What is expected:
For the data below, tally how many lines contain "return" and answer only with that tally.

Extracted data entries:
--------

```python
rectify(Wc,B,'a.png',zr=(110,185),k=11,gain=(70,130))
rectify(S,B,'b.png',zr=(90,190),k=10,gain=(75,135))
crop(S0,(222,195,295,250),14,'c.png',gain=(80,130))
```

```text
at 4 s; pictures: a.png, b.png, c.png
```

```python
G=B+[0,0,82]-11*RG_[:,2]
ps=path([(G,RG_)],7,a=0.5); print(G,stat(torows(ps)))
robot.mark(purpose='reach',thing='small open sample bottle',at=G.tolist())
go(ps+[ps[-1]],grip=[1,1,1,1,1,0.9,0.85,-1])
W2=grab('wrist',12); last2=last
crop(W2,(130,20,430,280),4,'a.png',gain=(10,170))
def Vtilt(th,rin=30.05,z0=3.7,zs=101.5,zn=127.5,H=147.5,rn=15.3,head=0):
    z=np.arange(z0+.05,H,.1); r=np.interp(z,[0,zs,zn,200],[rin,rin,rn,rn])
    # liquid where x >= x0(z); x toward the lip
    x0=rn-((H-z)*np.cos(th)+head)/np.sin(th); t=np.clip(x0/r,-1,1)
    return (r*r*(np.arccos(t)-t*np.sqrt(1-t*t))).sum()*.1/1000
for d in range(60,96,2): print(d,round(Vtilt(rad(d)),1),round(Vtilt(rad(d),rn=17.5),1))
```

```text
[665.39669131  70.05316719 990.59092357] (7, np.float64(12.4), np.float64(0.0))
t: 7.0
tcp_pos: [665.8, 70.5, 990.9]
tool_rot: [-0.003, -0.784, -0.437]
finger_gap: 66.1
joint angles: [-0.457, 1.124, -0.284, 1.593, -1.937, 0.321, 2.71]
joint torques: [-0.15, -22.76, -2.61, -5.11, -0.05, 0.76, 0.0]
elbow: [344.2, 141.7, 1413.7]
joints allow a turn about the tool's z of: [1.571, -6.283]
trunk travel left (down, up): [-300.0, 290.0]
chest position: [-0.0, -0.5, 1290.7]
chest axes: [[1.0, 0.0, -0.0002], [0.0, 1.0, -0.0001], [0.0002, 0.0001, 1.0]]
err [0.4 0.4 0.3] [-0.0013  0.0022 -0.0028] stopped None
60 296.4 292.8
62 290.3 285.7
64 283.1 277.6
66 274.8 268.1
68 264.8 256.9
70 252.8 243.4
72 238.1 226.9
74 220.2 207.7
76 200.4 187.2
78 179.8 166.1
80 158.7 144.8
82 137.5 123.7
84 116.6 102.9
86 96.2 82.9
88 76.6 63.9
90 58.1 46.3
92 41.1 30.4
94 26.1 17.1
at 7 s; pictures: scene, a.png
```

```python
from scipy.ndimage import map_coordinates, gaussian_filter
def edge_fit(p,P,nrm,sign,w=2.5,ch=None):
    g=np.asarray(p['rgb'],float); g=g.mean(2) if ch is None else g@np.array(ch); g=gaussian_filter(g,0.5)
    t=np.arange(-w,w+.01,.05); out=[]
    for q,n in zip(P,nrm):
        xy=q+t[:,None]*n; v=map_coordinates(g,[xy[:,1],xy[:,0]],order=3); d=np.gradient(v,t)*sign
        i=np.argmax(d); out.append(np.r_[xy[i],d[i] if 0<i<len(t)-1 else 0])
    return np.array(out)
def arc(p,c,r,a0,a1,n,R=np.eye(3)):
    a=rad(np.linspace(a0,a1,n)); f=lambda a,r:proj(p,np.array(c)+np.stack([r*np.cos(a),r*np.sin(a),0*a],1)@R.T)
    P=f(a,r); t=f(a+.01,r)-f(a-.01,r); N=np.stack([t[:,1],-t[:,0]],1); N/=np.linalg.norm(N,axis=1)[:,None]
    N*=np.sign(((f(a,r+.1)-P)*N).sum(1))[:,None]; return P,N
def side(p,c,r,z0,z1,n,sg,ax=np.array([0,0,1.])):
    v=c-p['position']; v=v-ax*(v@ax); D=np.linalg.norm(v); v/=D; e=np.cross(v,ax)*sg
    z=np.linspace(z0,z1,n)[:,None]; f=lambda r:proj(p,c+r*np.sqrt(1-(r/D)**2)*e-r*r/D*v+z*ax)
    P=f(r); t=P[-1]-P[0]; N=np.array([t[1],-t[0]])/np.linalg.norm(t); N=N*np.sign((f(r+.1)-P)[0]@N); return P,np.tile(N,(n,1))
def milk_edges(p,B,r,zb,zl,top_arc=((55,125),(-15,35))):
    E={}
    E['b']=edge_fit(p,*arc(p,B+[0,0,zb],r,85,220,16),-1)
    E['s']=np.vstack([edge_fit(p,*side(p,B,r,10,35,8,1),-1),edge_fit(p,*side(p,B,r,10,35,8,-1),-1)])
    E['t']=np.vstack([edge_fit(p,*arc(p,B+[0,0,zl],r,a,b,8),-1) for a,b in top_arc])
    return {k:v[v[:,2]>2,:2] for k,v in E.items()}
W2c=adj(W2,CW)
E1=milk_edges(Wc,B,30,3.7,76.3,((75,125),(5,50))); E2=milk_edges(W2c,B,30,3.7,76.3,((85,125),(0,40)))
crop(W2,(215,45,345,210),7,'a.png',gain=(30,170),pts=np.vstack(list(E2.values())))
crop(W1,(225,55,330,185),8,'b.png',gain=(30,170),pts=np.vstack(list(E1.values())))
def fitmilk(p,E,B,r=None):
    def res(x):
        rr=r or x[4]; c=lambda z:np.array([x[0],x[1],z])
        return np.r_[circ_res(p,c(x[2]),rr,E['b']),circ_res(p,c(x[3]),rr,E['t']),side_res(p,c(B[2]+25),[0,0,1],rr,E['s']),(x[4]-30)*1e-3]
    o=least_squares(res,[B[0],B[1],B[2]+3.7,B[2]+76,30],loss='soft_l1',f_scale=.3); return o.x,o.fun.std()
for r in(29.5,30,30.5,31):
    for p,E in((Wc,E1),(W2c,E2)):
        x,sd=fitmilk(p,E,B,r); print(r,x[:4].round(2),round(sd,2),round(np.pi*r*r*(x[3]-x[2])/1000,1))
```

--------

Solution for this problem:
7